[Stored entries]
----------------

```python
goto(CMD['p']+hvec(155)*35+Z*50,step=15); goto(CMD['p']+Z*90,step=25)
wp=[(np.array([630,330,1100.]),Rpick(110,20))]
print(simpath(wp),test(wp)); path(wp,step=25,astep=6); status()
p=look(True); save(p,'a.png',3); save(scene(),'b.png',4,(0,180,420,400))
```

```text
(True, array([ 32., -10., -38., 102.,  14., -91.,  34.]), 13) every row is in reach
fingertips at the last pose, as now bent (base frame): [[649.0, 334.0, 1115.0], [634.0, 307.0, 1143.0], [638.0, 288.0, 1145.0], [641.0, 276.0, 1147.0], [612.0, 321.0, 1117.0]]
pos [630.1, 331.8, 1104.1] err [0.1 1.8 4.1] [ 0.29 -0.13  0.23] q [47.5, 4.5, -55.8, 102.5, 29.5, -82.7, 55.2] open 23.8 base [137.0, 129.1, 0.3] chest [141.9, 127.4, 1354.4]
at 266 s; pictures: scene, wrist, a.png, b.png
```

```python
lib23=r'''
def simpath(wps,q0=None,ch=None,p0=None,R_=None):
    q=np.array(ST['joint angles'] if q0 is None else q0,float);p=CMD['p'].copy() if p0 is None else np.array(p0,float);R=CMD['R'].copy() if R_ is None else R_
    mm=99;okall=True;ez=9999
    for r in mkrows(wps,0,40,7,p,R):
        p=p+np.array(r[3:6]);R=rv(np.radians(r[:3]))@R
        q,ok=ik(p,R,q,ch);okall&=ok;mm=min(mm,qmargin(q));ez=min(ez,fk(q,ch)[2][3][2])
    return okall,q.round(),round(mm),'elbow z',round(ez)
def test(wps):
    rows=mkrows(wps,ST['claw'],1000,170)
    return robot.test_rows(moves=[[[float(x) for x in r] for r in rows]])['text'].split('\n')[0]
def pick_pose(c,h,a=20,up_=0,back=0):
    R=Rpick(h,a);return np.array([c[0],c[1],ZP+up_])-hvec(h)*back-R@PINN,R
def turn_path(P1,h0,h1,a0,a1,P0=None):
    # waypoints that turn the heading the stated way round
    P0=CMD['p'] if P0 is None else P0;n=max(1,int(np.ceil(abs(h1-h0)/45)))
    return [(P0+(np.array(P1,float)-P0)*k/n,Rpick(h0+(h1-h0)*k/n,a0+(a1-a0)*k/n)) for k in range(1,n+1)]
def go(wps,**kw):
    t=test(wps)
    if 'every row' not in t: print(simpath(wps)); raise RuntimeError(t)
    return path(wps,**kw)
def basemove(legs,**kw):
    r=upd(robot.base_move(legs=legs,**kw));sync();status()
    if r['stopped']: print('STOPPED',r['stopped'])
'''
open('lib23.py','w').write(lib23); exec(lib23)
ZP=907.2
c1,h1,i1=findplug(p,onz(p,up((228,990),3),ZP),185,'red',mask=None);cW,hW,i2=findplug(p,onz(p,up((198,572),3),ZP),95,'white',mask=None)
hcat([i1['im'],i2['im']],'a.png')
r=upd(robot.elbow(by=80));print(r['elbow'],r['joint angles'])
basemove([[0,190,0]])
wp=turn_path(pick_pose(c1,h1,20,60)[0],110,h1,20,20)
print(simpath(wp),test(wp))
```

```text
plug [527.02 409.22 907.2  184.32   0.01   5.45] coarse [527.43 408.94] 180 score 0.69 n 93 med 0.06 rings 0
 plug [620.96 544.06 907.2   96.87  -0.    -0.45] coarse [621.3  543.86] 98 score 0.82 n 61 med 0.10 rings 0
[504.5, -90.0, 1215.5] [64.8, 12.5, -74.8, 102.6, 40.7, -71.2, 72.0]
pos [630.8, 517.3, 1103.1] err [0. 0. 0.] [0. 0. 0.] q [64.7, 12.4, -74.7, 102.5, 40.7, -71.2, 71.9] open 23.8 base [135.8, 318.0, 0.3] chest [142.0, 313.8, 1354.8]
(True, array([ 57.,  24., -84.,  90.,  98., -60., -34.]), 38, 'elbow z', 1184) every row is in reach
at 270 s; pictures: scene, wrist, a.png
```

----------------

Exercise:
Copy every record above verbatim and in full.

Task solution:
```python
goto(CMD['p']+hvec(155)*35+Z*50,step=15); goto(CMD['p']+Z*90,step=25)
wp=[(np.array([630,330,1100.]),Rpick(110,20))]
print(simpath(wp),test(wp)); path(wp,step=25,astep=6); status()
p=look(True); save(p,'a.png',3); save(scene(),'b.png',4,(0,180,420,400))
```

```text
(True, array([ 32., -10., -38., 102.,  14., -91.,  34.]), 13) every row is in reach
fingertips at the last pose, as now bent (base frame): [[649.0, 334.0, 1115.0], [634.0, 307.0, 1143.0], [638.0, 288.0, 1145.0], [641.0, 276.0, 1147.0], [612.0, 321.0, 1117.0]]
pos [630.1, 331.8, 1104.1] err [0.1 1.8 4.1] [ 0.29 -0.13  0.23] q [47.5, 4.5, -55.8, 102.5, 29.5, -82.7, 55.2] open 23.8 base [137.0, 129.1, 0.3] chest [141.9, 127.4, 1354.4]
at 266 s; pictures: scene, wrist, a.png, b.png
```

```python
lib23=r'''
def simpath(wps,q0=None,ch=None,p0=None,R_=None):
    q=np.array(ST['joint angles'] if q0 is None else q0,float);p=CMD['p'].copy() if p0 is None else np.array(p0,float);R=CMD['R'].copy() if R_ is None else R_
    mm=99;okall=True;ez=9999
    for r in mkrows(wps,0,40,7,p,R):
        p=p+np.array(r[3:6]);R=rv(np.radians(r[:3]))@R
        q,ok=ik(p,R,q,ch);okall&=ok;mm=min(mm,qmargin(q));ez=min(ez,fk(q,ch)[2][3][2])
    return okall,q.round(),round(mm),'elbow z',round(ez)
def test(wps):
    rows=mkrows(wps,ST['claw'],1000,170)
    return robot.test_rows(moves=[[[float(x) for x in r] for r in rows]])['text'].split('\n')[0]
def pick_pose(c,h,a=20,up_=0,back=0):
    R=Rpick(h,a);return np.array([c[0],c[1],ZP+up_])-hvec(h)*back-R@PINN,R
def turn_path(P1,h0,h1,a0,a1,P0=None):
    # waypoints that turn the heading the stated way round
    P0=CMD['p'] if P0 is None else P0;n=max(1,int(np.ceil(abs(h1-h0)/45)))
    return [(P0+(np.array(P1,float)-P0)*k/n,Rpick(h0+(h1-h0)*k/n,a0+(a1-a0)*k/n)) for k in range(1,n+1)]
def go(wps,**kw):
    t=test(wps)
    if 'every row' not in t: print(simpath(wps)); raise RuntimeError(t)
    return path(wps,**kw)
def basemove(legs,**kw):
    r=upd(robot.base_move(legs=legs,**kw));sync();status()
    if r['stopped']: print('STOPPED',r['stopped'])
'''
open('lib23.py','w').write(lib23); exec(lib23)
ZP=907.2
c1,h1,i1=findplug(p,onz(p,up((228,990),3),ZP),185,'red',mask=None);cW,hW,i2=findplug(p,onz(p,up((198,572),3),ZP),95,'white',mask=None)
hcat([i1['im'],i2['im']],'a.png')
r=upd(robot.elbow(by=80));print(r['elbow'],r['joint angles'])
basemove([[0,190,0]])
wp=turn_path(pick_pose(c1,h1,20,60)[0],110,h1,20,20)
print(simpath(wp),test(wp))
```

```text
plug [527.02 409.22 907.2  184.32   0.01   5.45] coarse [527.43 408.94] 180 score 0.69 n 93 med 0.06 rings 0
 plug [620.96 544.06 907.2   96.87  -0.    -0.45] coarse [621.3  543.86] 98 score 0.82 n 61 med 0.10 rings 0
[504.5, -90.0, 1215.5] [64.8, 12.5, -74.8, 102.6, 40.7, -71.2, 72.0]
pos [630.8, 517.3, 1103.1] err [0. 0. 0.] [0. 0. 0.] q [64.7, 12.4, -74.7, 102.5, 40.7, -71.2, 71.9] open 23.8 base [135.8, 318.0, 0.3] chest [142.0, 313.8, 1354.8]
(True, array([ 57.,  24., -84.,  90.,  98., -60., -34.]), 38, 'elbow z', 1184) every row is in reach
at 270 s; pictures: scene, wrist, a.png
```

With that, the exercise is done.